Mortgages by Adrian Kania
CREATIVE FINANCING SOLUTIONS FOR HOMEOWNERSHIP AND INVESTORS
mortgage solutions
Equity Takeout
Equity in real estate is one of the most powerful wealth generating tools in the current economy because equity provides financial leverage. Equity is determined by the difference in the appraised market value of a given property and the amount of debt (mortgage) secured to the property. Lenders can provide a loan in the amount of some or all of the equity and typically with an interest rate that is less than an unsecured personal line of credit. These types of loans are often referred to as a home-equity line of credit (HELOC) or secured line of credit. A HELOC typically operates like a credit card that has an open term (no maturity date) and interest is paid on the utilized credit, which can be paid off at any pace as long as the monthly minimum interest payments are made.
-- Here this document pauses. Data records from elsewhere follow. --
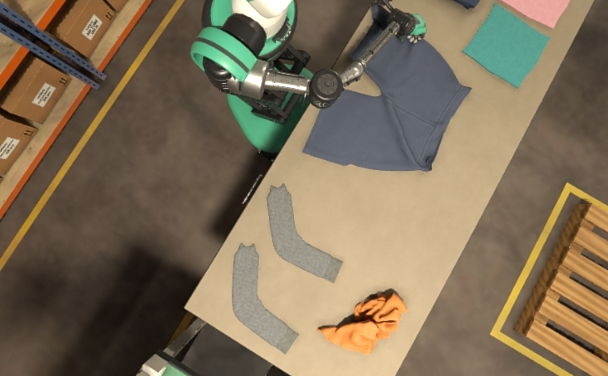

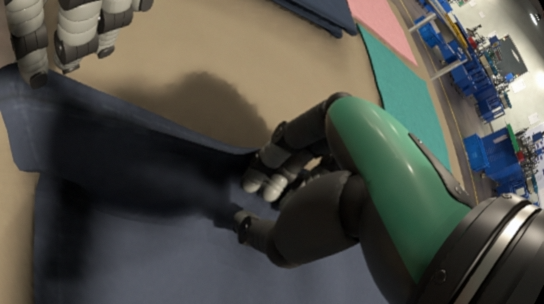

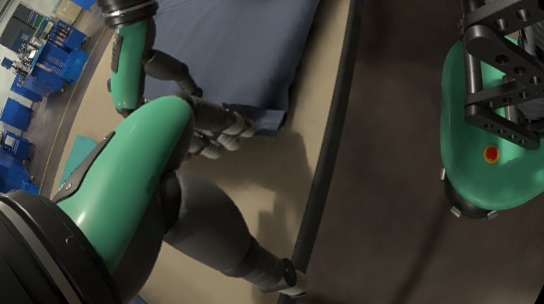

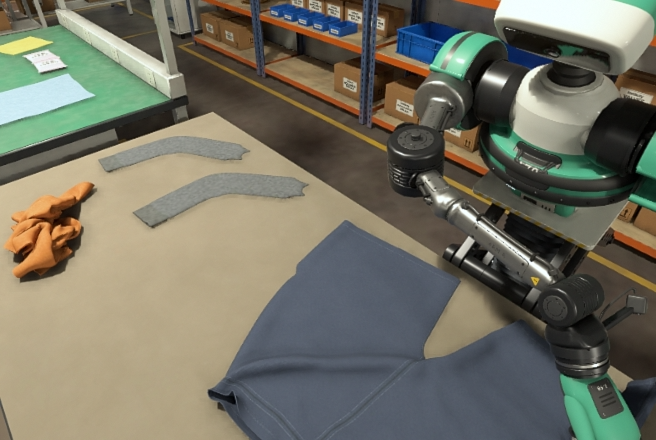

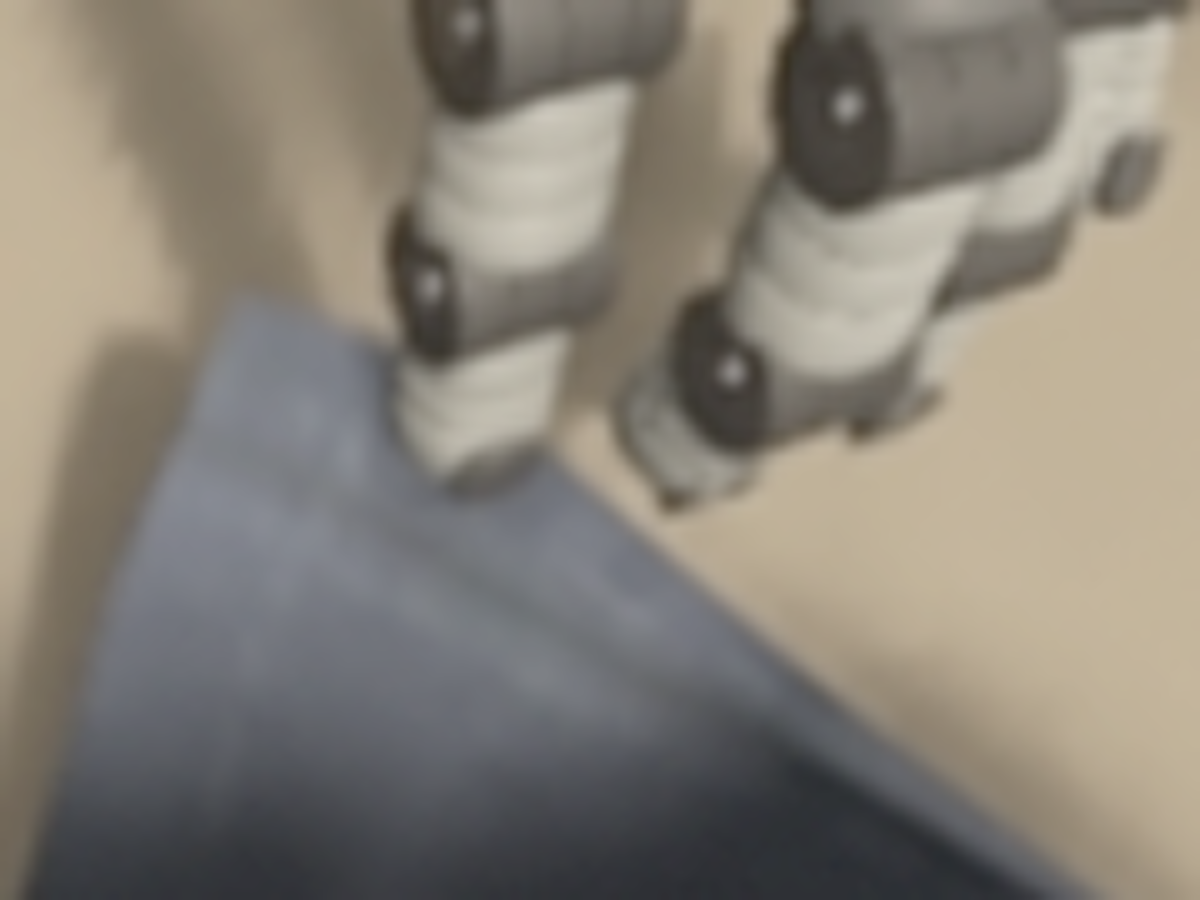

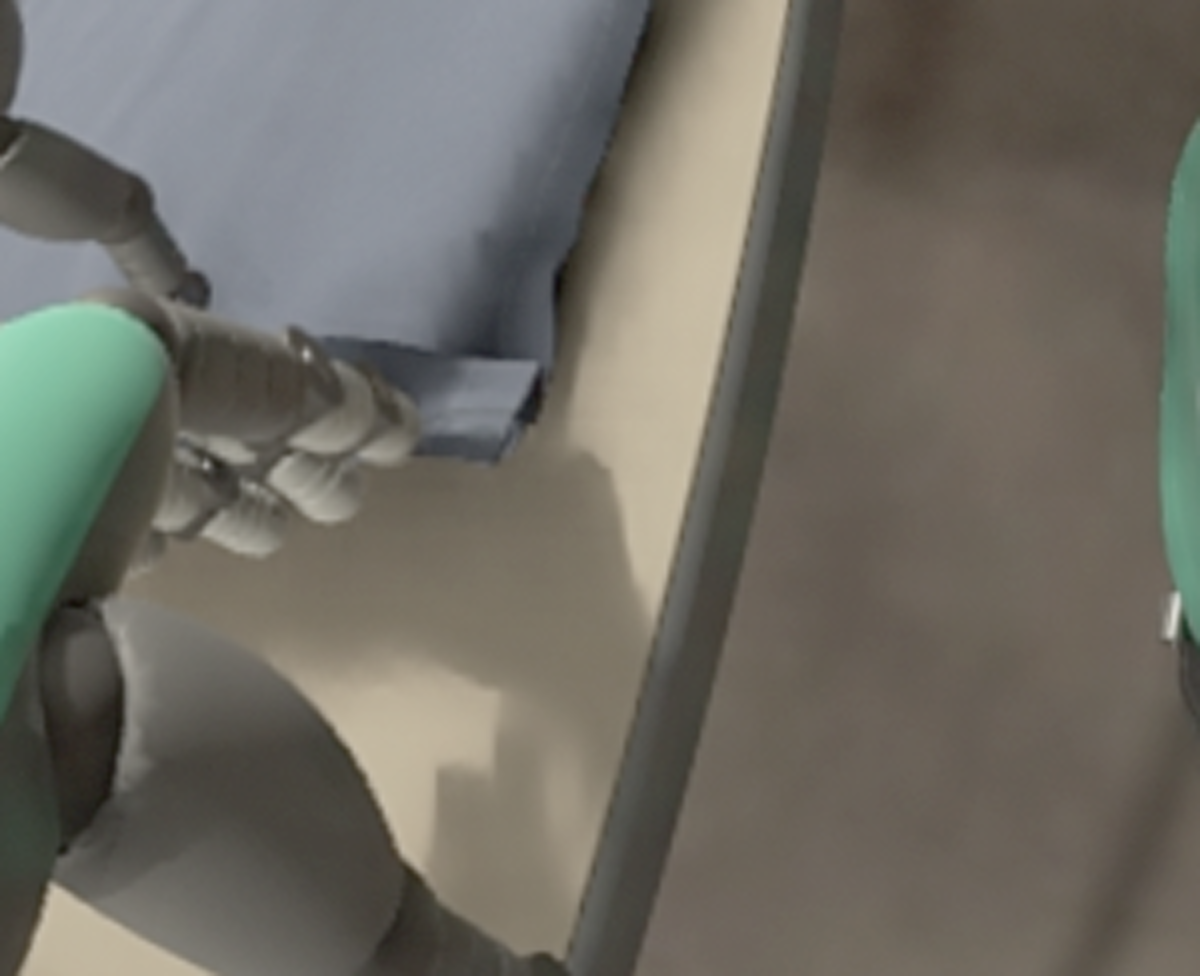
A HELOC can be used for many purposes, such as; Construction Loans or Debt Consolidation.
Construction loan
A renovation is a smart investment, especially when using equity to create more equity! It also provides the homeowner with revolving credit to draw only the funds that are required for projects, whenever necessary. Some lenders specialize in construction loans and depending on the project and location, they could offer better terms.
debt consolidation
In most cases a HELOC (home-equity line of credit) will have a lower interest rate than other forms of debt, especially credit cards. This allows homeowners to leverage equity to pay off high-interest debt by using lower-interest debt, and some lenders even offer special programs.